Caspita, però, hanno votato oltre 120 milioni di persone, l’87% degli aventi diritto al voto! Che lezione di democrazia per la nostra piccola Italia, dove negli ultimi anni tutti fanno campagna elettorale per non partecipare alle votazioni referendarie. E la gente ci casca, e non ci va davvero a votare! E Governo, Chiesa e Forze sociali... ‘gongolano’, direbbero a Striscia. “La popolazione brasiliana ha quindi scelto in larga maggioranza di continuare a comprare liberamente armi da fuoco per uso personale”, continua entusiasta il nostro bravo ‘quotidiano economico’ nazionale, liberamente, dice, quasi si comprassero vestiti, prosciutto, pomodori, automobili, ciclomotori... Già, dimenticavo, da ingenuo imperterrito, che nell’economia di mercato, negli affari il colore dei soldi è sempre lo stesso. E le merci... merci sono, sia che servano per la vita, sia che servano per la morte.
Come ho fatto a dimenticarmi della dottrina economica più classica dei nostri padri economisti più classici e neoclassici, i cui seguaci ormai avviluppano ogni genere di istituzione pubblica e privata? La nostra piccola Italia ne è l’esempio emblematico e incontrastato. Il mercato è la vera e unica panacea di ogni male, l’unico strumento che può sollevare le sorti di ogni nazione, sviluppata o non. Il PIL è la vera ricchezza di ogni nazione: e allora, perché non commerciare più armi? Perché minare un settore produttivo così florido nel mondo occidentale? Ed io, povero me, che ho tradotto e pubblicato in Italia il Rapporto al Ministro per l’economia solidale francese scritto da Patrick Viveret nel 2001 dal titolo “Ripensare la ricchezza. Dalla tirannia del PIL alle nuove forme di economia sociale” (TerrediMezzo, Milano 2005)... che ingenuo sono stato! O forse no? O forse ancora trovo dentro di me (insieme con tanti altri milioni di persone) la speranza che si possa pensare diversamente sui grandi problemi del mondo e dell’umanità, come la non violenza, la giustizia, il rispetto, la solidarietà?
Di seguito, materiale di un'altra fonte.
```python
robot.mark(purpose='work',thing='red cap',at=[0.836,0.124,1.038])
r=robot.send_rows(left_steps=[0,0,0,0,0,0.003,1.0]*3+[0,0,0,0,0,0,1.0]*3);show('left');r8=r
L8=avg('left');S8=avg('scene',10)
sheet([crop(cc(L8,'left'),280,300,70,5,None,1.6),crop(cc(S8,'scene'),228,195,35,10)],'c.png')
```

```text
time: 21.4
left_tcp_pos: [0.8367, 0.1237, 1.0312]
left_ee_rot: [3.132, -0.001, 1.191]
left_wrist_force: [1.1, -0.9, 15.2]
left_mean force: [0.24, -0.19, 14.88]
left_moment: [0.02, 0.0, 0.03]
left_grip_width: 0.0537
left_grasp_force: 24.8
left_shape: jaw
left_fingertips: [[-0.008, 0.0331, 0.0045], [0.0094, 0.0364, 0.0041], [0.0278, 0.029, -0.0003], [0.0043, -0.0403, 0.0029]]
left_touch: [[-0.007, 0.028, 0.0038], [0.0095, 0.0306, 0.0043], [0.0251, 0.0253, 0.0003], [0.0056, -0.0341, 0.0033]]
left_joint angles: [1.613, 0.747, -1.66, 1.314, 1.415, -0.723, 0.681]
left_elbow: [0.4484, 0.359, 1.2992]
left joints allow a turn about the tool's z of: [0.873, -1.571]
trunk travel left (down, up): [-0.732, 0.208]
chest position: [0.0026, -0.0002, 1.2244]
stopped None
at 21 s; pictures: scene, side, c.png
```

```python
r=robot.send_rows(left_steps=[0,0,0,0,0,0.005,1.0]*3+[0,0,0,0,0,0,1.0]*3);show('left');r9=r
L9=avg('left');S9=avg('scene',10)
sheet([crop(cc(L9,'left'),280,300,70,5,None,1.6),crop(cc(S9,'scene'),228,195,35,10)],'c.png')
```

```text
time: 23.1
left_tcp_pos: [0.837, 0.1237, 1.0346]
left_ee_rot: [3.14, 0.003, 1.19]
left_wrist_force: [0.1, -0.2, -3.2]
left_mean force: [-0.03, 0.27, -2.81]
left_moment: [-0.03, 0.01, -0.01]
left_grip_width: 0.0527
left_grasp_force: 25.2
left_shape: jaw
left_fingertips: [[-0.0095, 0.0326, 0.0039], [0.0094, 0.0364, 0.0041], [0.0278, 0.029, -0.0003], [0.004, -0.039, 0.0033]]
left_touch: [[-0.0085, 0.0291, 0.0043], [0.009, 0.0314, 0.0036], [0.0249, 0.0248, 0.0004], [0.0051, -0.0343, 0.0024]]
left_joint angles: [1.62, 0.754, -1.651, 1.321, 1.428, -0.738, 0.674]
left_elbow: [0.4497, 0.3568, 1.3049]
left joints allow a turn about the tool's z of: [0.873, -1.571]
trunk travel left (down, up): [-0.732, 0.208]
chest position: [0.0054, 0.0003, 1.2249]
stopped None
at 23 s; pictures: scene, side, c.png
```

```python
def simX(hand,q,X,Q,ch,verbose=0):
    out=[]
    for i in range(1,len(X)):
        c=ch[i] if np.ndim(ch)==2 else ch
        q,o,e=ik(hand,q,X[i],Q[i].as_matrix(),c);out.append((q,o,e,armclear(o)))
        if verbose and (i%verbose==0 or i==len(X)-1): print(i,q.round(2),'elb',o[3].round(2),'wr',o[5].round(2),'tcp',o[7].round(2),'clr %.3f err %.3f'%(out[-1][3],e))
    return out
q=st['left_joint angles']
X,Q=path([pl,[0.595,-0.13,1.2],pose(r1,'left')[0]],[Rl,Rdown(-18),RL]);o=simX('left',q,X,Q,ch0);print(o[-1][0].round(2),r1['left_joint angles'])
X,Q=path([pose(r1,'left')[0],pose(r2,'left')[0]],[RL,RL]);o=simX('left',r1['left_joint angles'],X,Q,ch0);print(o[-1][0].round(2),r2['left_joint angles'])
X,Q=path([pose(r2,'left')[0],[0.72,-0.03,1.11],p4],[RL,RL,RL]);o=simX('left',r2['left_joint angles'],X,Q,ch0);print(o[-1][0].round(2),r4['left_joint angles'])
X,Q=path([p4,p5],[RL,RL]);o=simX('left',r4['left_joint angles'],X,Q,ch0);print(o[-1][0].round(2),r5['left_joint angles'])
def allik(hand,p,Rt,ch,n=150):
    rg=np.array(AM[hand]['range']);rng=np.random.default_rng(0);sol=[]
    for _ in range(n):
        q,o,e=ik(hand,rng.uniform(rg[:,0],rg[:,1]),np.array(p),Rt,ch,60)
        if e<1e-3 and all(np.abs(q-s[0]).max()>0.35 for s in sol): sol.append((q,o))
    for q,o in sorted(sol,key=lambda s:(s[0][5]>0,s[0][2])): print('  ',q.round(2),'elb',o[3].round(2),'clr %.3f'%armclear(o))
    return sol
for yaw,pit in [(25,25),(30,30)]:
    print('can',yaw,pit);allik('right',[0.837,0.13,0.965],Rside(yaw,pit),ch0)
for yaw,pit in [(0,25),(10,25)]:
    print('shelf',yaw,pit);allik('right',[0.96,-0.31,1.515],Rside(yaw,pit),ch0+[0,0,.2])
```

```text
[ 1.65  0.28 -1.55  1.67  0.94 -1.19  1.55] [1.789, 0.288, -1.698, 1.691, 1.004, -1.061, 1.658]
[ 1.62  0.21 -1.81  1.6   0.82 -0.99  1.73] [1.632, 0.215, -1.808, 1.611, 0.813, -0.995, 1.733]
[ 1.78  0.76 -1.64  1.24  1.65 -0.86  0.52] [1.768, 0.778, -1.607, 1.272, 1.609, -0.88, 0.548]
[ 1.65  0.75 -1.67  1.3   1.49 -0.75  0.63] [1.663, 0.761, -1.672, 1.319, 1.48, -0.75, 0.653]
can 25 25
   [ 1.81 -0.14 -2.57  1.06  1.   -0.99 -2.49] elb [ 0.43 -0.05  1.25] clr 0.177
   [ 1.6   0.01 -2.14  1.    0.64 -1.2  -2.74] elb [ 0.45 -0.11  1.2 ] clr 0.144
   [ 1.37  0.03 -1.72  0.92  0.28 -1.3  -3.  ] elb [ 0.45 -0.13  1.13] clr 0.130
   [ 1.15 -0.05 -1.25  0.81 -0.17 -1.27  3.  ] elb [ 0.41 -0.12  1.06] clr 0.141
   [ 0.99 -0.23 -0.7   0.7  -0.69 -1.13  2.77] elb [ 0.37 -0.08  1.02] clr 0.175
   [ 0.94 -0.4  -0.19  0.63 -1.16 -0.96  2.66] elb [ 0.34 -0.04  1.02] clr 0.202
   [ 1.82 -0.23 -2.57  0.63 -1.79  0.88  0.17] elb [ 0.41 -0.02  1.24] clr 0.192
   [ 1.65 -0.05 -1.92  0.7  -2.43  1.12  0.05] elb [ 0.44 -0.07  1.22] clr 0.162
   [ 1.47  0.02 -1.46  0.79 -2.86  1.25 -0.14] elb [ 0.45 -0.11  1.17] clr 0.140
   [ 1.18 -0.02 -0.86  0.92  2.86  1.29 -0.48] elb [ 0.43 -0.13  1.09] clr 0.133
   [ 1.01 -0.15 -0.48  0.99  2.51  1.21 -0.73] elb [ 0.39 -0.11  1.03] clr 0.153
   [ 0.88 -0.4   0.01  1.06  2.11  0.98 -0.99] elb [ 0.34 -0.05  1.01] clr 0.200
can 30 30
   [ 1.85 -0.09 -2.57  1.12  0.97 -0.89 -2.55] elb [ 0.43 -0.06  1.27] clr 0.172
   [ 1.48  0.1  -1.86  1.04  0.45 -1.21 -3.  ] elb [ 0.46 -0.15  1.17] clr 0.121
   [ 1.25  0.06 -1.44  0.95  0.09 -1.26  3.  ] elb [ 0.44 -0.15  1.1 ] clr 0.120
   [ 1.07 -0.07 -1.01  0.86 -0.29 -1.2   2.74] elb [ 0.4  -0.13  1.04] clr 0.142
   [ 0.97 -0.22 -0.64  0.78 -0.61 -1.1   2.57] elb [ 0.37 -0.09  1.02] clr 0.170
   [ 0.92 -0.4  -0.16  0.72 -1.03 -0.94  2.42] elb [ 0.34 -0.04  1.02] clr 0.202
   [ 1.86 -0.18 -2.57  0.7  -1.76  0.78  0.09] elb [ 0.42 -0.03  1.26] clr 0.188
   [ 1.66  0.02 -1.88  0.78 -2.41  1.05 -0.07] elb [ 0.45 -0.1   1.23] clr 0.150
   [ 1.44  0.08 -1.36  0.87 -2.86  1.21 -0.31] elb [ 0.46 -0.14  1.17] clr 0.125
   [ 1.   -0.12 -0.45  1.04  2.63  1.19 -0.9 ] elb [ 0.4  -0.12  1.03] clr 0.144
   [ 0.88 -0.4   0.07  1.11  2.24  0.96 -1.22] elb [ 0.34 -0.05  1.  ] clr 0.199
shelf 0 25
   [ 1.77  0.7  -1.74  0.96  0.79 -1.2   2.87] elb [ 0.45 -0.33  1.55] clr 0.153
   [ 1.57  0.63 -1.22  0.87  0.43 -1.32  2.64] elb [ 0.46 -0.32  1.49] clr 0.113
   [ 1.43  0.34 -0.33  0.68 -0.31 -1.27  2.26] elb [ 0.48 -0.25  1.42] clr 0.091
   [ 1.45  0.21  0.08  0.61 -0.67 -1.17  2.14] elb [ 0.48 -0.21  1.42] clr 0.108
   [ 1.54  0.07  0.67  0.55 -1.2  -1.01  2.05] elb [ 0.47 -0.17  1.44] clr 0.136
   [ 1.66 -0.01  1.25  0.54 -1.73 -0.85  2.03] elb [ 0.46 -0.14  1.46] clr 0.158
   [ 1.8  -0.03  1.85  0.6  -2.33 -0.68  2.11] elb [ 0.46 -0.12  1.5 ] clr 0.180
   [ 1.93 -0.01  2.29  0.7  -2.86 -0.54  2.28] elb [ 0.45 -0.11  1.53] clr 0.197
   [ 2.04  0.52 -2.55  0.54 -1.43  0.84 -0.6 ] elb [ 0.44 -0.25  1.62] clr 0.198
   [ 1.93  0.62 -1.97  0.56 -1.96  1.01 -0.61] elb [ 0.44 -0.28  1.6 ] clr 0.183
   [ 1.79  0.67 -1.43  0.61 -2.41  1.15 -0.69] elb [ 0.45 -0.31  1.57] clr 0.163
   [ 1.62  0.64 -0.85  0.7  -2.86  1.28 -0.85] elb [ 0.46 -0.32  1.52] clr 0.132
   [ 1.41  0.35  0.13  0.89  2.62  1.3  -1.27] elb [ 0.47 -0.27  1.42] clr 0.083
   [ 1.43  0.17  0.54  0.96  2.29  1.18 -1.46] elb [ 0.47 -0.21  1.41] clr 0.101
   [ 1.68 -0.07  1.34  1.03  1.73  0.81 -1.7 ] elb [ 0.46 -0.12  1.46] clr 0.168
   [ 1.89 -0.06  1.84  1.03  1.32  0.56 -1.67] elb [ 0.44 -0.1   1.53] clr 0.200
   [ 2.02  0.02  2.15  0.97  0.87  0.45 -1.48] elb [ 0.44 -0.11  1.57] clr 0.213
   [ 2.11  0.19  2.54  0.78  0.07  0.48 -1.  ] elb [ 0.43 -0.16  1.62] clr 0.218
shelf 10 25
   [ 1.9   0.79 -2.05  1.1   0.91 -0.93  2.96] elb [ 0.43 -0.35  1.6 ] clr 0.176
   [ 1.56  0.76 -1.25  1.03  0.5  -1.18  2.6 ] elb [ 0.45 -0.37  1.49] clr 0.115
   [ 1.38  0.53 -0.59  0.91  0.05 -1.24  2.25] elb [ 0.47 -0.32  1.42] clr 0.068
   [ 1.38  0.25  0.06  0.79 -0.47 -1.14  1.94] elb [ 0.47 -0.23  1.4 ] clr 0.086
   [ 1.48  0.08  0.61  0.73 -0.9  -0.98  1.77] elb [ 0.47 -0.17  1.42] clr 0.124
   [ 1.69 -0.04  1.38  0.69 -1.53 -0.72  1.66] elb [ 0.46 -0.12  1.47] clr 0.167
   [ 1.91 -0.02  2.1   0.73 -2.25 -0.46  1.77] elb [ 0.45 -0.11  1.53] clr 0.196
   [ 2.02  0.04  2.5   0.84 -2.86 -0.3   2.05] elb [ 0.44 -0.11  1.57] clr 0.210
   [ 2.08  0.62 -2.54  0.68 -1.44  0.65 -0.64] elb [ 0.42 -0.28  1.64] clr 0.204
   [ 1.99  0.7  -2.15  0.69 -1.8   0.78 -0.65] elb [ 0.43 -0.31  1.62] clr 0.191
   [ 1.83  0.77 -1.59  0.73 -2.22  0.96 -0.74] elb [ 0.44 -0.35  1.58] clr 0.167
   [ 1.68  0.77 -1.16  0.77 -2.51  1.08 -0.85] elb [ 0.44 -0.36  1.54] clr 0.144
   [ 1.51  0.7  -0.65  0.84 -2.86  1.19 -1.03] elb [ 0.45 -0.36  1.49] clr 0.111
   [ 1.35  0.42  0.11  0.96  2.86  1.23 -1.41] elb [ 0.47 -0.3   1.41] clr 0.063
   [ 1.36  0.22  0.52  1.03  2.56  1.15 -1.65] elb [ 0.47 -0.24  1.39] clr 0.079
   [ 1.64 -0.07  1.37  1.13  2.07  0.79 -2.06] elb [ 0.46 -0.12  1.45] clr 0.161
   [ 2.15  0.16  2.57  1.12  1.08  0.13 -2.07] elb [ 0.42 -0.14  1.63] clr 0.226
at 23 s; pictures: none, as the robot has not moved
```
Quali enormi contraddizioni imperversano nella nostra povera esistenza! Eppure non ci costerebbe nulla porre dei distinguo, per capire che le armi non sono merci alla pari del pane, che le munizioni non sono merci come i pomodori, che la produzione ed il commercio di armi non generano fabbriche e posti di lavoro come l’edilizia e la metalmeccanica, come il tessile e l’agricoltura. Con un nodo in gola chiudo quest’articolo con una frase di Cornelius Castoriadis: “Dovremmo volere una società in cui i valori economici non siano più centrali (o unici), dove l’economia sia rimessa al suo posto come semplice mezzo della vita umana e non come fine ultimo, una società in cui si rinunci dunque a questa corsa folle verso un consumo sempre crescente. Tutto ciò è necessario non soltanto per evitare la definitiva distruzione dell’ambiente terrestre, ma anche e soprattutto per liberarci della miseria psichica e morale propria degli uomini contemporanei”. Vorrei che a questa sconfitta di una nobile causa come il referendum brasiliano, seguisse una nuova presa di coscienza sui grandi temi dell’umanità, per avviarsi verso una nuova “coscientizzazione” (per riportare l’espressione dei Paulo Freire ne La pedagogia degli oppressi) dei problemi che affliggono la parte più debole dell’umanità, quella parte migliore di umanità che subisce torti e calamità naturali e non, quella parte di umanità che comunque avanza, tra mille difficoltà e contraddizioni, lungo il progetto utopico di una società di giustizia, fondata sui principi della pace, della non violenza, della fraternità, dei diritti e del rispetto, che da sempre sorregge e guida i popoli e le nazioni.